Most gripping to this viewer is that Quells is a veteran. Anderson has made The Master at a time when America has tried and failed to take care of its veterans, and so maybe they have nowhere to turn except to charismatic, respected leaders who might just be crazy. We are told throughout the film that there is something wrong with Quells. We see it on different levels in almost every scene. But the man just got back from World War II. Why isn’t anyone helping him get back on his feet? Does he have anyone to do that? It’s hard to say for sure, but those questions haunt The Master from the first minute to the last.

Of course, there’s little certainty that we should be sympathizing with Quells. We learn about him mostly in vague hints but without the information that really tells us about him.
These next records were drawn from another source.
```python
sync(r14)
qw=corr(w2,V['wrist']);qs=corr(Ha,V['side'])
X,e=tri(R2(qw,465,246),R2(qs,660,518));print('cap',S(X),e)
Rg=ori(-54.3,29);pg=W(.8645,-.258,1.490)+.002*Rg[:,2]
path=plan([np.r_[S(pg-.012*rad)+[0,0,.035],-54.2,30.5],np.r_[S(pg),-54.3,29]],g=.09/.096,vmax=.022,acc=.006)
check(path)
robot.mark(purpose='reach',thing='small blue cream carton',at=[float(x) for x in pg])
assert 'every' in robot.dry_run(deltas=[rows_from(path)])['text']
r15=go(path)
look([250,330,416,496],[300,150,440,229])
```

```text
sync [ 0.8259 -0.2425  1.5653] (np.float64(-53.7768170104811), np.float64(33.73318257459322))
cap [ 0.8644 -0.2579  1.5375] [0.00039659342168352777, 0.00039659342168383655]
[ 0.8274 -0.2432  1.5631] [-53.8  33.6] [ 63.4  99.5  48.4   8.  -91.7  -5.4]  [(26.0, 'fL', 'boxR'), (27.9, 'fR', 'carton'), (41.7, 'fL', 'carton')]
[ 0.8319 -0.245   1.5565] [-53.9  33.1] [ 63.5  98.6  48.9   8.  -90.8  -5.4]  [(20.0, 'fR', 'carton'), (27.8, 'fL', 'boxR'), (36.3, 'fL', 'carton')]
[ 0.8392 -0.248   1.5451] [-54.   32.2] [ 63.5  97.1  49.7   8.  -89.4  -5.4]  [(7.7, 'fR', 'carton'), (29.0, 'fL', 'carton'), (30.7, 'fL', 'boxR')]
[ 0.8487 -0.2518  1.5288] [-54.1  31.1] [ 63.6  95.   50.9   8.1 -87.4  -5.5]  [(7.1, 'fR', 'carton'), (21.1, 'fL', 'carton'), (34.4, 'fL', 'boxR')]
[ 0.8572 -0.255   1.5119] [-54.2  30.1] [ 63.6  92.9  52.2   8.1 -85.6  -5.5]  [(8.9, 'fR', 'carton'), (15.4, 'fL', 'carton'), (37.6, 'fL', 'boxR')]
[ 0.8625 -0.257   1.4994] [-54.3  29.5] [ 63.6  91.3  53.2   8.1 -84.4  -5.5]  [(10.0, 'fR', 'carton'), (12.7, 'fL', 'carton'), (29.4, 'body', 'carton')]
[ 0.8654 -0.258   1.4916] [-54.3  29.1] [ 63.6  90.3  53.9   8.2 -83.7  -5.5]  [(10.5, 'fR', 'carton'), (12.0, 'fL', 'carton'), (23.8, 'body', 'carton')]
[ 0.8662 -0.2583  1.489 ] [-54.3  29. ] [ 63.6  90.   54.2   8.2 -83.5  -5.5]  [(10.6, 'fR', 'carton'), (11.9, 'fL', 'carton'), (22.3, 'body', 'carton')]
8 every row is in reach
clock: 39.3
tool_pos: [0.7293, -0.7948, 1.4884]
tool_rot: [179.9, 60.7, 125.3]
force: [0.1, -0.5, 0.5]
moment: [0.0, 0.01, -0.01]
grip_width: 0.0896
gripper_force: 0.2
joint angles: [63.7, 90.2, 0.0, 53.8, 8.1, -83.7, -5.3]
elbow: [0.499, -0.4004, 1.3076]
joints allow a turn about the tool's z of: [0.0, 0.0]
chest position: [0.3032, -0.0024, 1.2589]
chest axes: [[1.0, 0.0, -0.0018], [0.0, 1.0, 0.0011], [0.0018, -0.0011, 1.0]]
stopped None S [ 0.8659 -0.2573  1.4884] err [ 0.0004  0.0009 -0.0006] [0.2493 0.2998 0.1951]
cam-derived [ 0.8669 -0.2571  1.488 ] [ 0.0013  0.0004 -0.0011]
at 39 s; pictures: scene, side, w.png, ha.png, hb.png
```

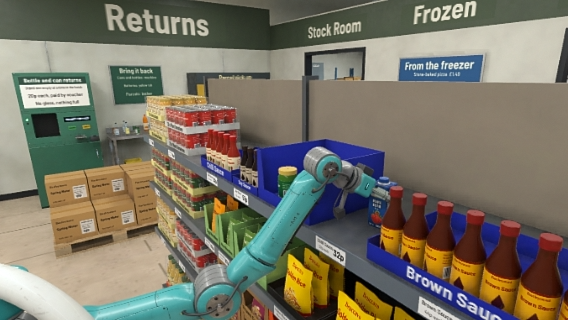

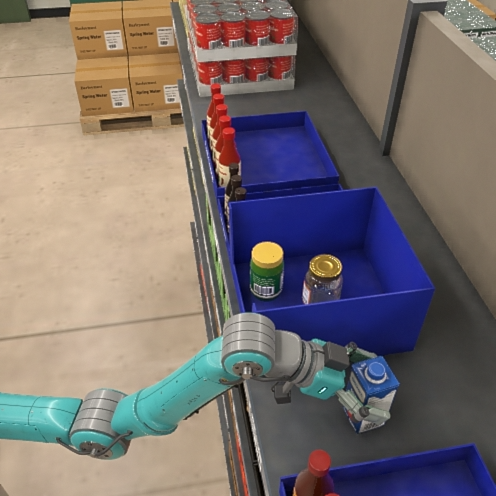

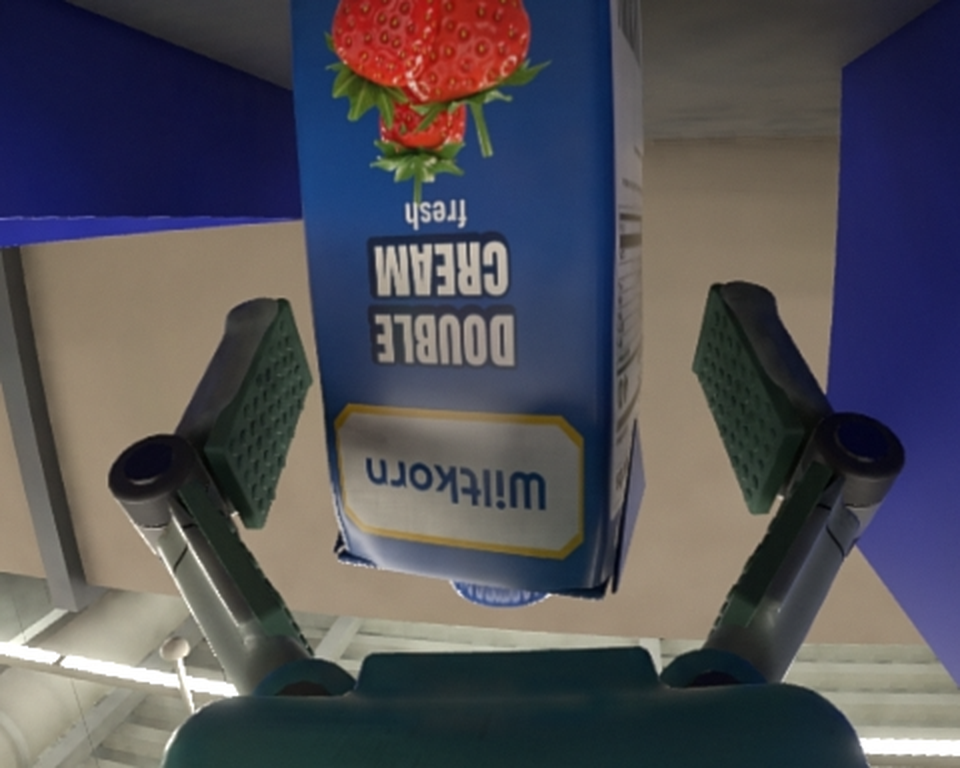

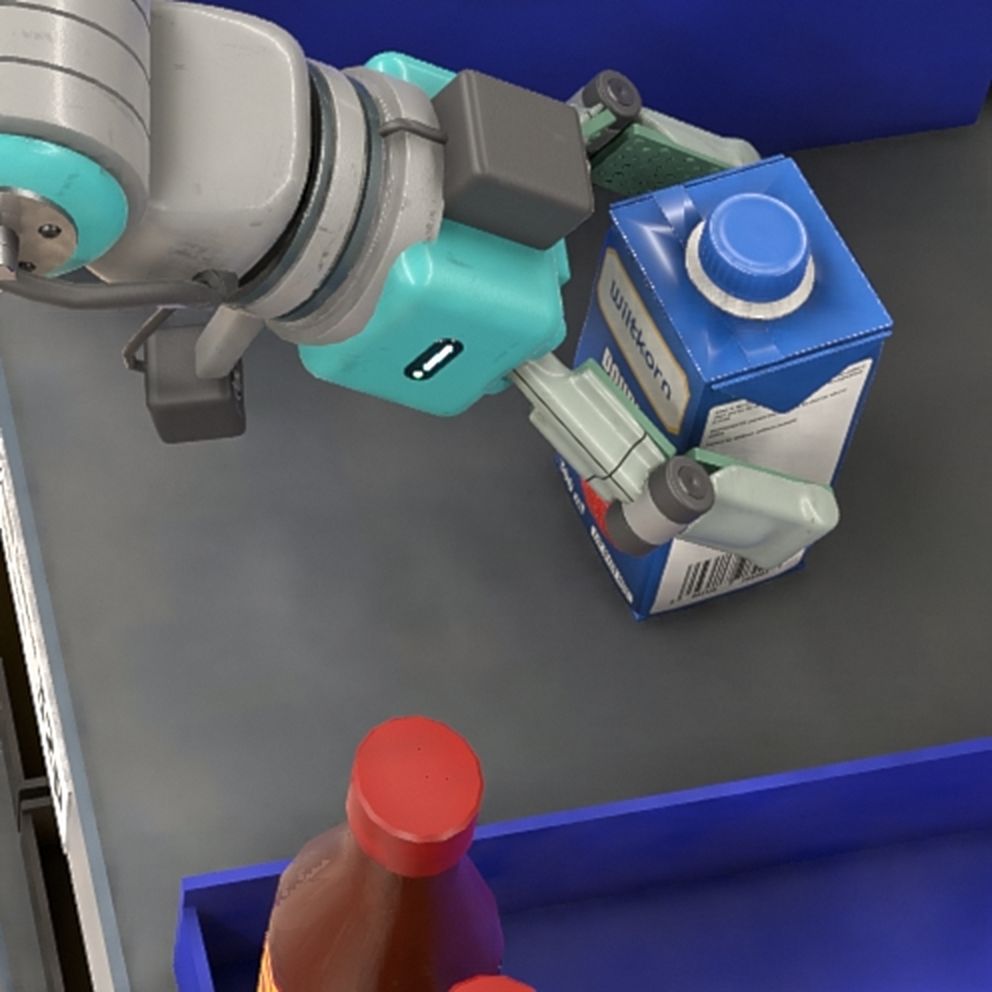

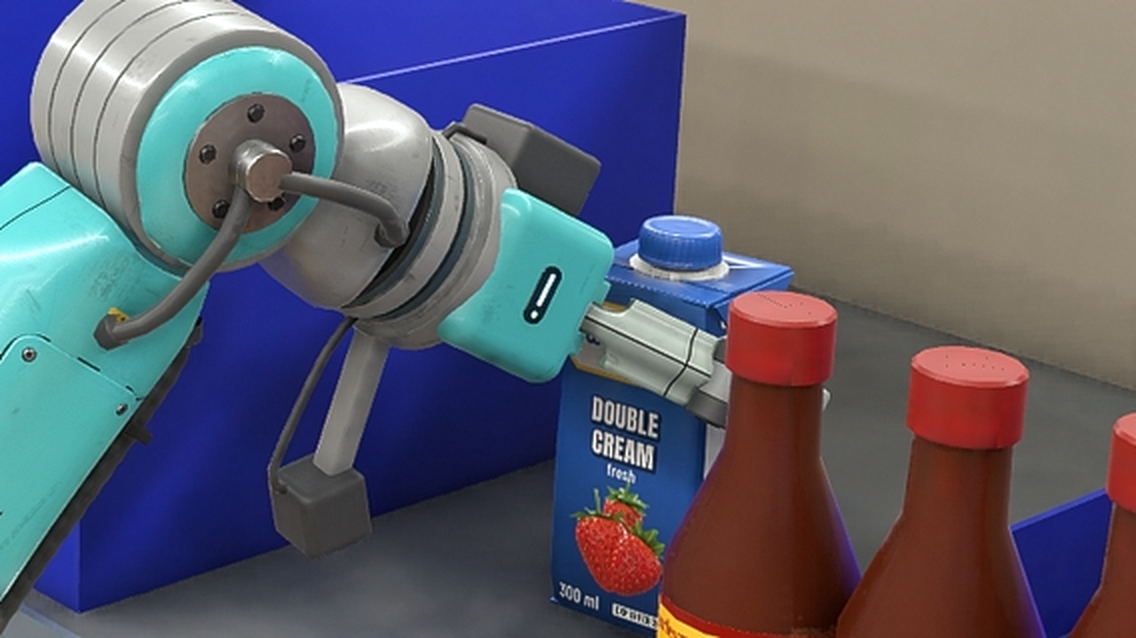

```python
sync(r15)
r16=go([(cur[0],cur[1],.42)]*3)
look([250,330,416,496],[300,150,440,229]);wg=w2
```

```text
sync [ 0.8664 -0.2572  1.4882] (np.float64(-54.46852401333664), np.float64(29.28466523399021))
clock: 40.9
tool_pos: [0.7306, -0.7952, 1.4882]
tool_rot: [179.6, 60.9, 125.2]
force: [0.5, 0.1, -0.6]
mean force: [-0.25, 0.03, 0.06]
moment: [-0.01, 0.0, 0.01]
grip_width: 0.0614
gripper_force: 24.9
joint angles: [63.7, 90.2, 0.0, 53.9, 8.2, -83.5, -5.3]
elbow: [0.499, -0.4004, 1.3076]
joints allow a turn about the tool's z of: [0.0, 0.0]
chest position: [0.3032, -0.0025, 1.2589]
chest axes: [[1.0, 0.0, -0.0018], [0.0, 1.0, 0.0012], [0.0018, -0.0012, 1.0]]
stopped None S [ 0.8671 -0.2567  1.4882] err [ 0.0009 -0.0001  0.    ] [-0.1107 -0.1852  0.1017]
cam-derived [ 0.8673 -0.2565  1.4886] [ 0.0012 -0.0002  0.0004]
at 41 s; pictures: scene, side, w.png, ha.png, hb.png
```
We learn situations but not context. On one hand, it makes this dual-character all the more interesting. On the other, it almost feels like cheating, asking the audience to do the work that Anderson was too lazy or unimaginative to do. For the most part, it’s harder to sympathize with Dodd but equally fascinating to study him, as he is so high in charisma, trying to do so much for (or possibly to) this man who is too broken to break anymore, that it seems unlikely he’s as crazy as our vague glimpses of The Cause suggest.

It’s unfortunate that, for all his boldness, Anderson is not quite courageous enough to let these two simply interact, learn from each other, and take turns being the title character. Whenever Dodd’s bizarre habits and intense demands start to make a bit too much sense, there is a scene where he snaps, and it becomes easy to call him a villain, to agree with a character who says that “he makes it up as he goes along.” These scenes turn the film toward simplicity, and come close to invalidating the countless number of great character scenes that come before it. A tale of male love becomes a tale of manipulation.

Male love? There is no shortage of homoeroticism here. From the two rolling around in the grass to references to Dodd’s ex-wives to the fact that—and this is perhaps the best part of the story—their conversations are only compelling when Dodd’s women are gone. Something is at work here, and Quells over-emphasized heterosexuality makes it compelling in a way that very few relationships can be.

My fear is that there is sufficient evidence to equate Dodd’s suggested homosexuality with his lunacy. His outbursts and refusal to ever engage with anyone besides Quells highlight both of these issues, and in highlighting them together, a link is suggested implicitly. Is The Master homophobic? Honestly, it’s too vague to tell. If it is, it’s detestable. But it’s just as likely that it is about our treatment of veterans, our inability to hide our past scars, or our need for true companionship. Maybe the reason Dodd downplays these women—even when they strip naked between shots to dance with him—and instead pays so much attention is simply because he doesn’t love these women specifically, as opposed to not loving them generally; maybe Quells is the closest thing Dodd has to a friend, and The Cause is his desperate attempt to find companionship.

Whatever the answer is—and there may not be just one answer, or even any answers—getting there is alternatingly a respectably challenging work brought on by Anderson’s great eye and fantastic lead acting, or it is given away altogether by the film’s few missteps or obscured by laziness and opaqueness. Opaqueness. That’s the optimal word. The Master’s subtext is opaque, sometimes rewarding and sometimes maddening. Still, films this well made and this bold do not come along too often, and while you can debate whether the content lives up to what it thinks it does, it’s hard to dismiss The Master entirely, even if you don’t get on board or find the most repulsive parts the most insistent.